National security decisions: place from which an appeal may be brought or continued, certification of removal etc.U.K.
This section has no associated Explanatory Memorandum
15.—(1) This regulation applies where the Secretary of State certifies, under paragraph 1 or 2 of Schedule 1, that an appealable decision in relation to a person (“P”) was taken in the interests of national security. Such a decision is referred to in this regulation as a “national security decision”.
(2) . . . . . . . . . . . . . . . . . . . . . . . . . . . . . . . .
(3) P, while in the United Kingdom, may not bring or continue an appeal under these Regulations against the national security decision unless P has made a human rights claim while in the United Kingdom.
(4) Paragraph (3) does not allow P while in the United Kingdom to bring or continue an appeal under these Regulations if the Secretary of State certifies that removal of P—
(a)to the country or territory to which P is proposed to be removed, and
(b)despite the appeals process in relation to the national security decision not having been begun or not having been exhausted,
would not be unlawful under section 6 of the Human Rights Act 1998.
(5) The grounds upon which a certificate may be given under paragraph (4) include (in particular)—
(a)that P would not, before the appeals process in relation to the national security decision is exhausted, face a real risk of serious irreversible harm if removed to the country or territory to which P is proposed to be removed;
(b)that the whole or part of any human rights claim made by P is clearly unfounded.
(6) If a certificate in respect of P is given under paragraph (4), P may not be removed from, or required to leave, the United Kingdom in accordance with a provision of the Immigration Acts before the end of the relevant period except—
(a)in a duly substantiated case of urgency,
(b)where P is detained pursuant to the sentence or order of any court, or
(c)where P has entered the United Kingdom and are removable as an illegal entrant under Schedule 2 to the 1971 Act.
But those exceptions do not apply at any time when the removal of P is prohibited by a direction given under paragraph (10) by the Special Immigration Appeals Commission (“the Commission”).
(7) P may make an application to the Commission to set aside the certificate.
(8) If P makes an application under paragraph (7) then the Commission, in determining whether the certificate should be set aside, must apply the principles that would be applied in judicial review proceedings.
(9) The Commission's determination of a review under paragraph (7) is final.
(10) Where P has made and not withdrawn an application under paragraph (7), the Commission may direct that P is not to be removed from the United Kingdom at a time when the review has not been finally determined by the Commission.

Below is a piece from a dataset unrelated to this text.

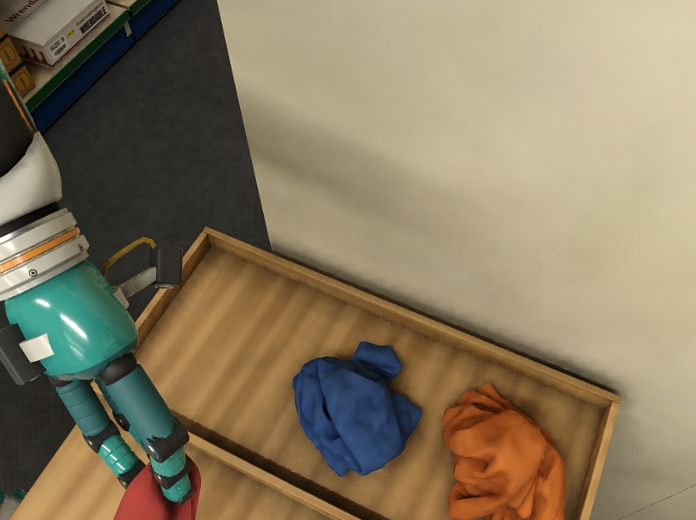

(11) Sections 5 and 6 of the 1997 Act apply in relation to reviews under paragraph (7) (and to applicants for such reviews) as they apply in relation to appeals under section 2 or 2B of that Act (and to persons bringing such appeals).
(12) Any exercise of the power to make rules under section 5 of that Act in relation to reviews under paragraph (7) is to be made with a view to securing that proceedings on such reviews are handled expeditiously.
(13) For the purposes of this regulation—
“human rights claim” has the meaning given in section 113(1) of the 2002 Act;
“relevant period” means the period of one month beginning with the day on which P is notified of the decision to remove them.